Дор'огой, медленно шагая в гору, спросил:
- А что, есть какая-нибудь формула ненависти?
- Не знаю.
- Я где-то прочитал, что чувство ненависти стремится в корне уничтожить не только всё, что её возбуждает, но даже и самую мысль о возможности существования таких возбудителей. Там как-то мудрёно было сказано...
Он задыхался, но, когда я сказал, что вредно ему говорить поднимаясь в гору, он не обратил внимания на мои слова, продолжая:
- Классовая ненависть - самая могучая творческая сила. Читали вы "Государство будущего"? По-моему, Бебель в этой книжке недалеко смотрит. Это - ремонт, а не новая постройка.
И, остановясь, сказал с усмешкой:
- Надо отдохнуть. Эдакий идиотский ветер!
В другой раз он засиделся со мною до поздней ночи; весь день ожесточённо спорил, возбуждение его разрешилось кровохарканием, и он был несколько угнетён этим. Сидели мы на маленьком дворике, залитом цементом, на каменных ступенях лестницы в сад, разбитый по горе, среди скал.

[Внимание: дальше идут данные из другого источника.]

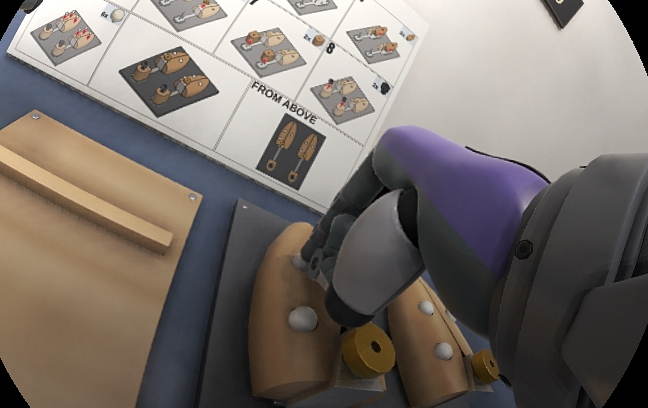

Вилонов снова говорил на свою тему о единой правде - правде ненависти, но говорил как будто не для меня, а для того, чтоб ещё раз послушать свои мысли. Потом надолго задумался, замолчал, отмахиваясь от комаров веткой акации, и, наконец, предложил:
- Вот я расскажу вам одну историю, может быть, пригодится, напишете когда-нибудь.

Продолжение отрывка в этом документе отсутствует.